Vitamin D 101: A Comprehensive Beginner’s Guide
Vitamin D is different from other vitamins.
Studies have shown that it is a steroid hormone produced from cholesterol after the skin is exposed to the sun.
This explains why vitamin D is often called “sunshine vitamin.”
However, exposing oneself to the sun doesn’t provide as much vitamin D, making it necessary to obtain it from your diet or supplements.
A study published in the journal Nutritional Research found that over 41.6% of the population of the United States is deficient in vitamin D (4).
This article gives an in-depth explanation of vitamin D.
What is vitamin D?
Vitamin D is a fat-soluble vitamin. This means it is soluble in fats and oils and can be stored for a long time in your body.
There are two dietary forms of vitamin D (5):
- Vitamin D3, also known as cholecalciferol. It is found in egg yolks, fatty fish, and other animal foods.
- Vitamin D2, also known as ergocalciferol. It is found in mushrooms, plants, and some yeasts.
What does vitamin D do in your body?
First, it is converted to calcidiol. This conversion takes place in your liver. Calcidiol is the storage form of the vitamin.
Then, calcidiol is converted to calcitriol in your kidneys. Calcitriol is the active form of the vitamin. It is the steroid form of vitamin D.
Vitamin D affects most body cells that are linked to bone health. For example, vitamin affects calcium and phosphorus absorption from your gastrointestinal tract (14).

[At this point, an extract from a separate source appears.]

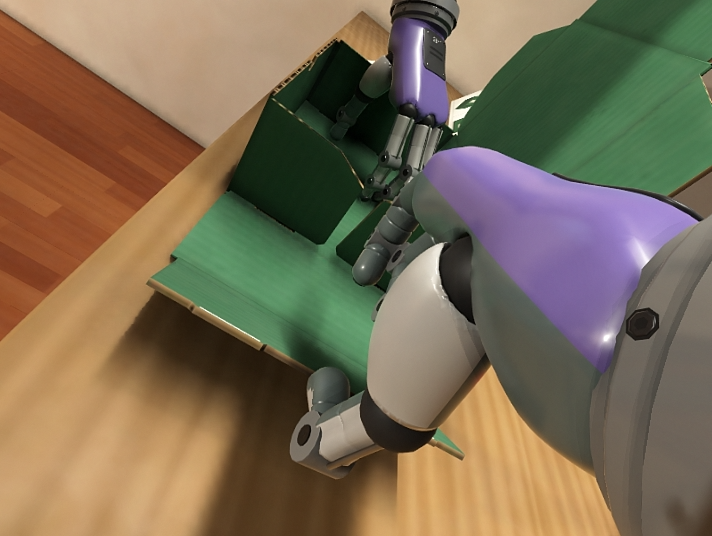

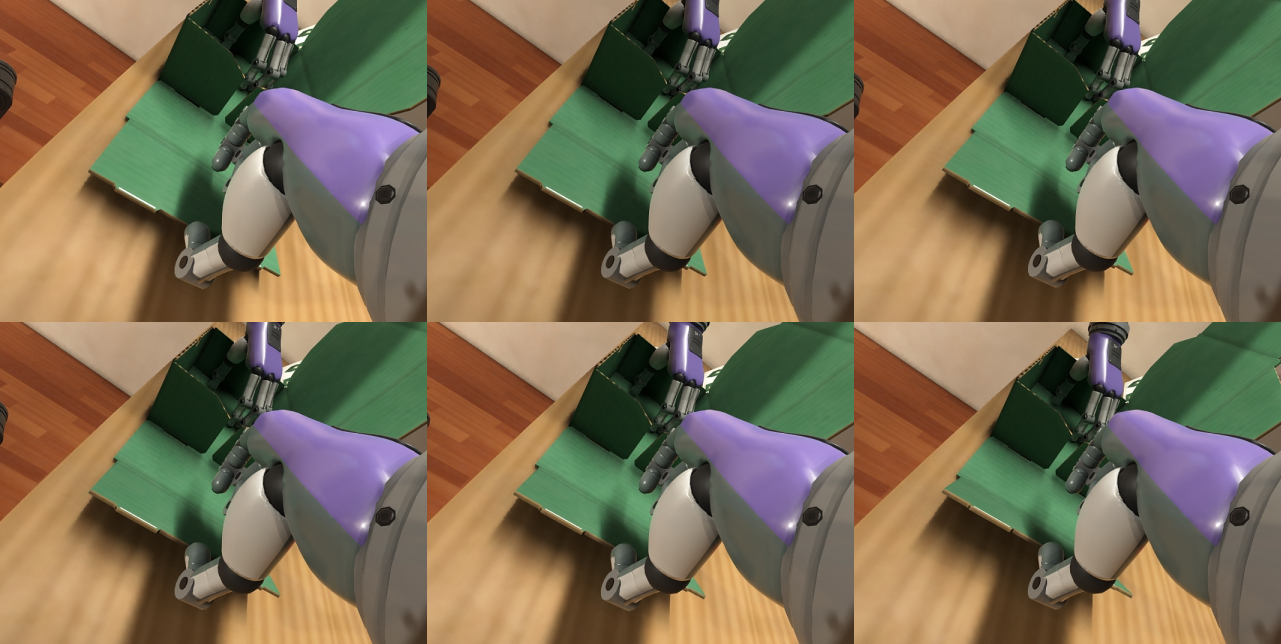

However, medical researchers have discovered that this vitamin also contributes to other areas of health, such as anticancer effects and immune function (15).
Exposure to sunshine helps you to get vitamin C
Your skin has cholesterol in it. Exposing your skin to the ultraviolet B rays of the sun stimulates the production of vitamin D from this cholesterol (16).

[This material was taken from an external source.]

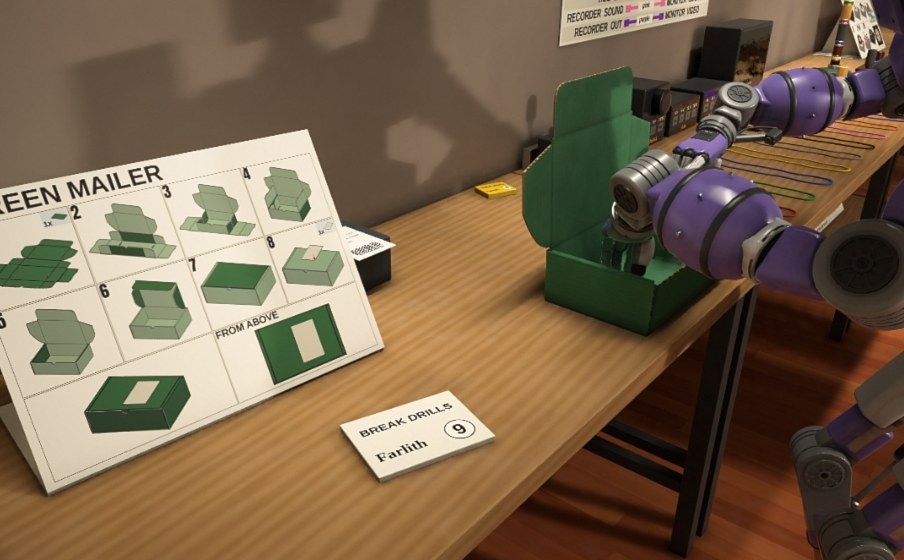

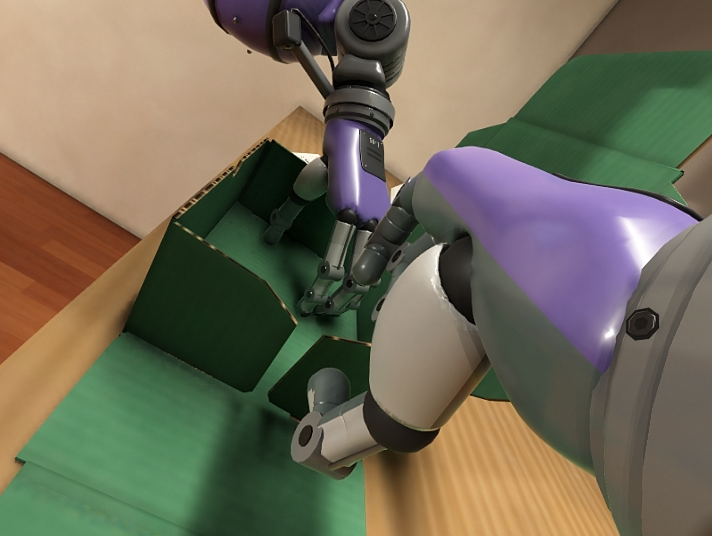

If you live in a region with a lot of sunshine, you can get adequate sunlight. All you need do is sunbathe a few times per week.
It is important to note that you must expose a large part of your body to the sun. For example, your body won’t produce much of the vitamins if you reveal only your hands and feet.
Using sunscreen or staying behind glass will also reduce the number of vitamins your body can produce (17).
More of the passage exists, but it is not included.